3.1 Beschreibung der Kohorte

222 Kinder und Jugendliche wurden insgesamt in die Kohorte eingeschlossen.

Mit 45,0% männlichen (n = 100/222) und 55,0% weiblichen (n = 122/222) Patienten lag eine leichte Dominanz des weiblichen Geschlechts vor. Das Alter der Patienten im Jahr 2017 lag zwischen 5 und 18 Jahren, mit einem Durchschnittsalter von 12,5 Jahren (Median 13 Jahre; SD 3,4; Abbildung 1). Die Patienten stellten sich im Jahr 2017 durchschnittlich etwa 3 Mal (n = 222; Median 2; Min. 1; Max. 22; SD 2,3) vor.

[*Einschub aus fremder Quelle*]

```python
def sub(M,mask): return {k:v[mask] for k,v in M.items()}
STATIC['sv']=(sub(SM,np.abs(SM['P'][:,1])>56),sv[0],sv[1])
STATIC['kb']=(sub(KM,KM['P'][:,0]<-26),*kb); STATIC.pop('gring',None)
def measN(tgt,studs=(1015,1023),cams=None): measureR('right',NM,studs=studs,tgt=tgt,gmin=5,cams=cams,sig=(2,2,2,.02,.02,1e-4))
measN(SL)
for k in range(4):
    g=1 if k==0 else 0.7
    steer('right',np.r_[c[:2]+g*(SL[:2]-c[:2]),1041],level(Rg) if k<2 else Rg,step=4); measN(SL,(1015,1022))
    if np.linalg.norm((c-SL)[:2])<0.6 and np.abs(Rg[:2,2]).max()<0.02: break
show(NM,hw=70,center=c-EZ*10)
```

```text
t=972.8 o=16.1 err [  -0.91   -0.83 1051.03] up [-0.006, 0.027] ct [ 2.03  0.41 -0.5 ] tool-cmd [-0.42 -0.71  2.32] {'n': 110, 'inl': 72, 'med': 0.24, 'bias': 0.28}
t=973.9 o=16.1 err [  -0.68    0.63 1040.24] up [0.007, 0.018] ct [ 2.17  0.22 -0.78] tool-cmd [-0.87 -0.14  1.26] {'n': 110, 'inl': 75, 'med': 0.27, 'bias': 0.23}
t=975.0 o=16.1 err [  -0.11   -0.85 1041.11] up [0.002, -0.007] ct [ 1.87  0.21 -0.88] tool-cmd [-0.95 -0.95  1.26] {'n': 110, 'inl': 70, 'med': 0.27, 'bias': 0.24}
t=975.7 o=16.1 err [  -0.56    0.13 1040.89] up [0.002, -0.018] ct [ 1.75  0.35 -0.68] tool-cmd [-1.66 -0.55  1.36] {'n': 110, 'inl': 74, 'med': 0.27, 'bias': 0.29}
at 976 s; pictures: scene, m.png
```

Die meisten Patienten waren auch im Jahr 2016 bereits wegen Kopfschmerzen am SPZ in Behandlung gewesen, der Mittelwert lag bei zwei Vorstellungen im Vorjahr (n = 204;

Median 1; Min. 0; Max. 14; SD 2,7).

Abbildung 1: Alter der Patienten zum Zeitpunkt der Studie in Jahren (n = 222):

Darstellung der absoluten Häufigkeiten; Min. 5; Max. 18; Mittelwert 12,5; Median 13;

Standardabweichung 3,4.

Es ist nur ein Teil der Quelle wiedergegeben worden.